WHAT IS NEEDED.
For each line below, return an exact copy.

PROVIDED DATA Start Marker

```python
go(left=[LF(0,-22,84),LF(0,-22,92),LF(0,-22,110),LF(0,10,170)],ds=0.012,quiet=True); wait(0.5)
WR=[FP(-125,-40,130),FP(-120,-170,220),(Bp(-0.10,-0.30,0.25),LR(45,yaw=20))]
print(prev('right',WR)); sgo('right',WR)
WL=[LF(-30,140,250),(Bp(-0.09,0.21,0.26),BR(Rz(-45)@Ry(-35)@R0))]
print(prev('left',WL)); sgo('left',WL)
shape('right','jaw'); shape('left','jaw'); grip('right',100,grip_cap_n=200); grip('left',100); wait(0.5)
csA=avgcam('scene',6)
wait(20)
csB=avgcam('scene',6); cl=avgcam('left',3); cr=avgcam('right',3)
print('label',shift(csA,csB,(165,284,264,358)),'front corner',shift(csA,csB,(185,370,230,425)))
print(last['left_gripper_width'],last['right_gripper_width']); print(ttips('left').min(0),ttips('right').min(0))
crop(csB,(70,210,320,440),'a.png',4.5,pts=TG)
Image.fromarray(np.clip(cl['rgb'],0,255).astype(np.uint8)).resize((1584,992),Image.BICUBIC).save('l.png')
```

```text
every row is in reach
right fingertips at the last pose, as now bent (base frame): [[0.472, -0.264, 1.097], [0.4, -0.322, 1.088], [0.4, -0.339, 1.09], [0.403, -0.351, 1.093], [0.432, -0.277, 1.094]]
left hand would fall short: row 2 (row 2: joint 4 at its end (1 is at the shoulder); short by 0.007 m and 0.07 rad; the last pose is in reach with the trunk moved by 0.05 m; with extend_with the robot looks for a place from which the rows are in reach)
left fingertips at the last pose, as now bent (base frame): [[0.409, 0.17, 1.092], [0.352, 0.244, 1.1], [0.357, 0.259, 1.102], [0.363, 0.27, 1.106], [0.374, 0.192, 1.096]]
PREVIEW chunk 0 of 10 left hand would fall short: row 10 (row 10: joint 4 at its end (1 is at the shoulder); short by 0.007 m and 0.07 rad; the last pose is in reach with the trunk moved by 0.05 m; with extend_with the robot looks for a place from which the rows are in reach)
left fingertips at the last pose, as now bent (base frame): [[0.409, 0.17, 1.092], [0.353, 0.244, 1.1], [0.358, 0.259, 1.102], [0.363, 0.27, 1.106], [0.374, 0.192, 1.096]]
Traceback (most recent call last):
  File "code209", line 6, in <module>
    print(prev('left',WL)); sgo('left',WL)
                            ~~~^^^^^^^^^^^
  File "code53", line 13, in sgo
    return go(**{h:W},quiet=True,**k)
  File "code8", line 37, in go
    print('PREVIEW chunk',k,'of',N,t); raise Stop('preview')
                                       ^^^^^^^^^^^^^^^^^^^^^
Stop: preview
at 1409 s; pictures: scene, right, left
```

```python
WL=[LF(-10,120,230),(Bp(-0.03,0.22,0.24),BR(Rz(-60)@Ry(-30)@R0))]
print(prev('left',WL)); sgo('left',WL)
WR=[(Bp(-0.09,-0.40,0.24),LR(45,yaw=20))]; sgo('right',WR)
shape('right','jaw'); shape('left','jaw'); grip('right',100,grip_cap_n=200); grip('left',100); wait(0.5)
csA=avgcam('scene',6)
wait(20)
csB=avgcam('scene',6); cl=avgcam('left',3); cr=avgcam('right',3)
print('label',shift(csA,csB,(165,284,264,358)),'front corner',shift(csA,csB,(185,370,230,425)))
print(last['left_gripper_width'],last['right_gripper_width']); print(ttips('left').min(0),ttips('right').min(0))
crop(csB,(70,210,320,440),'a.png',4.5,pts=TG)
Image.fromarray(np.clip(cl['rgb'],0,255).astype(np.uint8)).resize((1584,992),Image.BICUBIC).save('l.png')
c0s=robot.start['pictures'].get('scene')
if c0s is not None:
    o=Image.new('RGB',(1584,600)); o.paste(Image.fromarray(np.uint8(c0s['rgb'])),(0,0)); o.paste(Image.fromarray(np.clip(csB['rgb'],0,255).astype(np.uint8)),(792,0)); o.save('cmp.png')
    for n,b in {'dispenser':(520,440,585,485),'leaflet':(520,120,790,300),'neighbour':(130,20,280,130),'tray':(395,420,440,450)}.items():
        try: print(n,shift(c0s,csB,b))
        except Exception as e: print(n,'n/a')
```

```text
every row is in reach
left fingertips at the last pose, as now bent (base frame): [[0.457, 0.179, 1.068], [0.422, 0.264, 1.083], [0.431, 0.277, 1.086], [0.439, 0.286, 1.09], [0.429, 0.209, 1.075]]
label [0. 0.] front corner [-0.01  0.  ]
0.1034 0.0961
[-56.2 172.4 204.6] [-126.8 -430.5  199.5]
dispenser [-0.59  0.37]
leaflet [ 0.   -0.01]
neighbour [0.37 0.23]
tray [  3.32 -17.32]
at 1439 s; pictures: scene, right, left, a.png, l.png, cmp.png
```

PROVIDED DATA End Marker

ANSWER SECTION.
```python
go(left=[LF(0,-22,84),LF(0,-22,92),LF(0,-22,110),LF(0,10,170)],ds=0.012,quiet=True); wait(0.5)
WR=[FP(-125,-40,130),FP(-120,-170,220),(Bp(-0.10,-0.30,0.25),LR(45,yaw=20))]
print(prev('right',WR)); sgo('right',WR)
WL=[LF(-30,140,250),(Bp(-0.09,0.21,0.26),BR(Rz(-45)@Ry(-35)@R0))]
print(prev('left',WL)); sgo('left',WL)
shape('right','jaw'); shape('left','jaw'); grip('right',100,grip_cap_n=200); grip('left',100); wait(0.5)
csA=avgcam('scene',6)
wait(20)
csB=avgcam('scene',6); cl=avgcam('left',3); cr=avgcam('right',3)
print('label',shift(csA,csB,(165,284,264,358)),'front corner',shift(csA,csB,(185,370,230,425)))
print(last['left_gripper_width'],last['right_gripper_width']); print(ttips('left').min(0),ttips('right').min(0))
crop(csB,(70,210,320,440),'a.png',4.5,pts=TG)
Image.fromarray(np.clip(cl['rgb'],0,255).astype(np.uint8)).resize((1584,992),Image.BICUBIC).save('l.png')
```

```text
every row is in reach
right fingertips at the last pose, as now bent (base frame): [[0.472, -0.264, 1.097], [0.4, -0.322, 1.088], [0.4, -0.339, 1.09], [0.403, -0.351, 1.093], [0.432, -0.277, 1.094]]
left hand would fall short: row 2 (row 2: joint 4 at its end (1 is at the shoulder); short by 0.007 m and 0.07 rad; the last pose is in reach with the trunk moved by 0.05 m; with extend_with the robot looks for a place from which the rows are in reach)
left fingertips at the last pose, as now bent (base frame): [[0.409, 0.17, 1.092], [0.352, 0.244, 1.1], [0.357, 0.259, 1.102], [0.363, 0.27, 1.106], [0.374, 0.192, 1.096]]
PREVIEW chunk 0 of 10 left hand would fall short: row 10 (row 10: joint 4 at its end (1 is at the shoulder); short by 0.007 m and 0.07 rad; the last pose is in reach with the trunk moved by 0.05 m; with extend_with the robot looks for a place from which the rows are in reach)
left fingertips at the last pose, as now bent (base frame): [[0.409, 0.17, 1.092], [0.353, 0.244, 1.1], [0.358, 0.259, 1.102], [0.363, 0.27, 1.106], [0.374, 0.192, 1.096]]
Traceback (most recent call last):
  File "code209", line 6, in <module>
    print(prev('left',WL)); sgo('left',WL)
                            ~~~^^^^^^^^^^^
  File "code53", line 13, in sgo
    return go(**{h:W},quiet=True,**k)
  File "code8", line 37, in go
    print('PREVIEW chunk',k,'of',N,t); raise Stop('preview')
                                       ^^^^^^^^^^^^^^^^^^^^^
Stop: preview
at 1409 s; pictures: scene, right, left
```

```python
WL=[LF(-10,120,230),(Bp(-0.03,0.22,0.24),BR(Rz(-60)@Ry(-30)@R0))]
print(prev('left',WL)); sgo('left',WL)
WR=[(Bp(-0.09,-0.40,0.24),LR(45,yaw=20))]; sgo('right',WR)
shape('right','jaw'); shape('left','jaw'); grip('right',100,grip_cap_n=200); grip('left',100); wait(0.5)
csA=avgcam('scene',6)
wait(20)
csB=avgcam('scene',6); cl=avgcam('left',3); cr=avgcam('right',3)
print('label',shift(csA,csB,(165,284,264,358)),'front corner',shift(csA,csB,(185,370,230,425)))
print(last['left_gripper_width'],last['right_gripper_width']); print(ttips('left').min(0),ttips('right').min(0))
crop(csB,(70,210,320,440),'a.png',4.5,pts=TG)
Image.fromarray(np.clip(cl['rgb'],0,255).astype(np.uint8)).resize((1584,992),Image.BICUBIC).save('l.png')
c0s=robot.start['pictures'].get('scene')
if c0s is not None:
    o=Image.new('RGB',(1584,600)); o.paste(Image.fromarray(np.uint8(c0s['rgb'])),(0,0)); o.paste(Image.fromarray(np.clip(csB['rgb'],0,255).astype(np.uint8)),(792,0)); o.save('cmp.png')
    for n,b in {'dispenser':(520,440,585,485),'leaflet':(520,120,790,300),'neighbour':(130,20,280,130),'tray':(395,420,440,450)}.items():
        try: print(n,shift(c0s,csB,b))
        except Exception as e: print(n,'n/a')
```

```text
every row is in reach
left fingertips at the last pose, as now bent (base frame): [[0.457, 0.179, 1.068], [0.422, 0.264, 1.083], [0.431, 0.277, 1.086], [0.439, 0.286, 1.09], [0.429, 0.209, 1.075]]
label [0. 0.] front corner [-0.01  0.  ]
0.1034 0.0961
[-56.2 172.4 204.6] [-126.8 -430.5  199.5]
dispenser [-0.59  0.37]
leaflet [ 0.   -0.01]
neighbour [0.37 0.23]
tray [  3.32 -17.32]
at 1439 s; pictures: scene, right, left, a.png, l.png, cmp.png
```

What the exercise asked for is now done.